These pages will show you how you could make a map. Yourself. No Google. No electronics.
Just a Pizza Box. Some straight pins. A pencil. A ruler. And something to make a map of.
(Those are the essentials. (And something like a pizza box will do for that.) Of course, some other "bits and pieces" would be useful. They will be mentioned as they arise in this story.)
A medium sized field will do. And it maybe the place to start. But if you can find two hills, or two places on a convex waterfront, where you can get to both hilltops, both "places" and see each from the other, anything you can see from both can go on your map.
I've done this exercise with hilltops which are 2 miles apart. I have things on my map that are 15 miles and more from the hilltops. And they are probably in the right place to within about 50 feet. Okay, I "went fancy" and added "a thing"... but it cost less than $25. (And $15 of that was an eBay air rifle telescopic sight.)

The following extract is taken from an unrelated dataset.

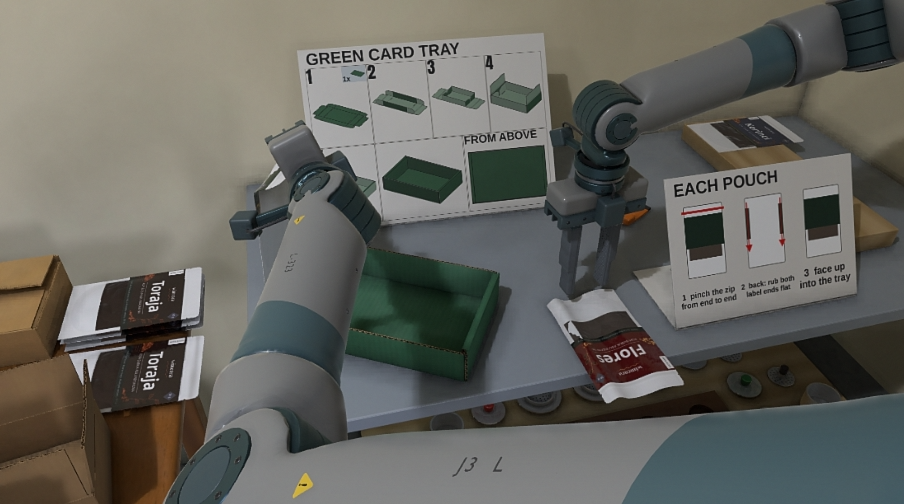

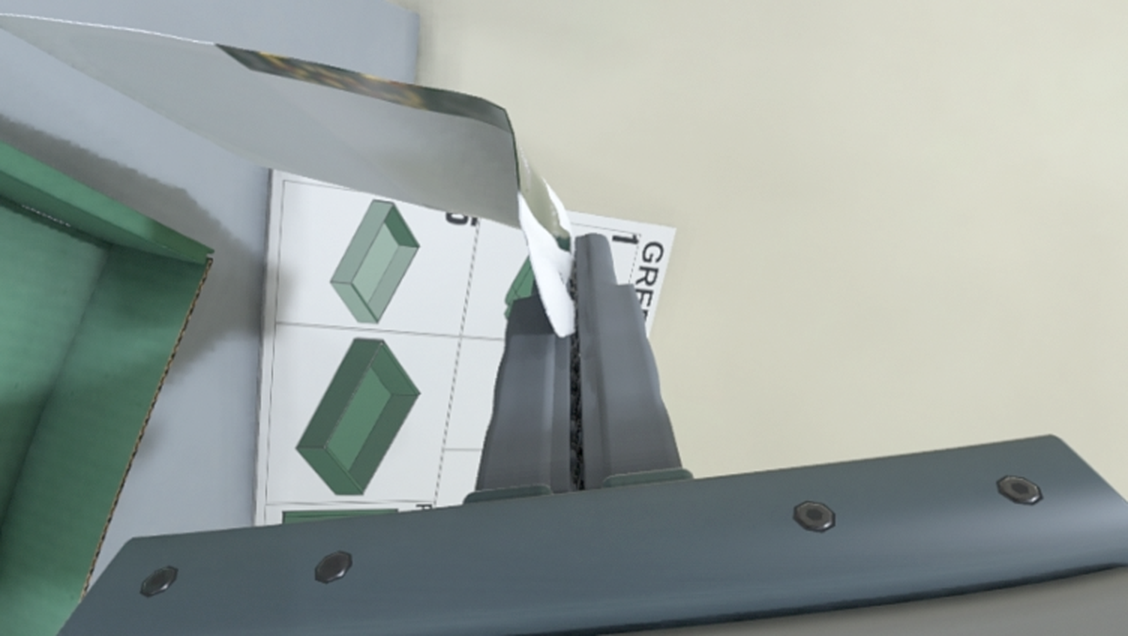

Pizza box and pins? I'd guess I could still achieve a 200 square miles map with things in the right places to within 500 feet. I'll have to try it!
YOU could DO THIS.
If you did, and put just a little of your heart into it, I think you might find the challenge of "can I make it come out right?" fun! That may seem unlikely... but try it? Maybe you will be surprised?
Even if you don't find it fun, if, as I said before, you put a little of your heart (and brain) into it, and at least try to do it well, I think you will benefit from the exercise.
This is NOT meant to be "cake recipe instructions". This won't "give you everything". It won't be enough to get you to the finish line.
You are going to have to think about what you are doing, why you are doing it.
And if you do, you can end up with a map.
(If this version isn't quite to your taste, please give my old version a try? It is more polished... but less complete! You can go there directly with https://bit.ly/MakeMyMap,
or with http://www.arunet.co.uk/tkboyd/MappingArms.htm
(The page you are reading is easily accessed with https://bit.ly/MakeMyMap2, remember, if you are feeling kind and would pass that on to people?))
Okay... you aren't going to put maps.google.com or the sat nav makers out of business. But you will have the beginnings of a map, made the way they were made by even the top people, until about the 1960s. Made without any electronics. No Google. No GPS.
The way maps were made from about 1600. (Click here for Wikipedia article)
Runners run the same race, over and over, trying to get a better time. Soccer players shoot goal kick after goal kick, trying to get better. Wordle players try again and again, to get better at finding the secret word. (By the way- try Quordle... even better!)
YOU could try this map thing a few times. See if you can make a better map when you've had a little experience. (If you read all that follows carefully, you'll discover that my first attempts at the particular problem used as an example here were a little disappointing... but they were, to me, interesting: WHY didn't my results agree with each other? With what maps.google.com said I "should" get? How could I get results that agreed more closely, next time? Which bits did I do "too carefully"? Which bits was I fussing about overmuch?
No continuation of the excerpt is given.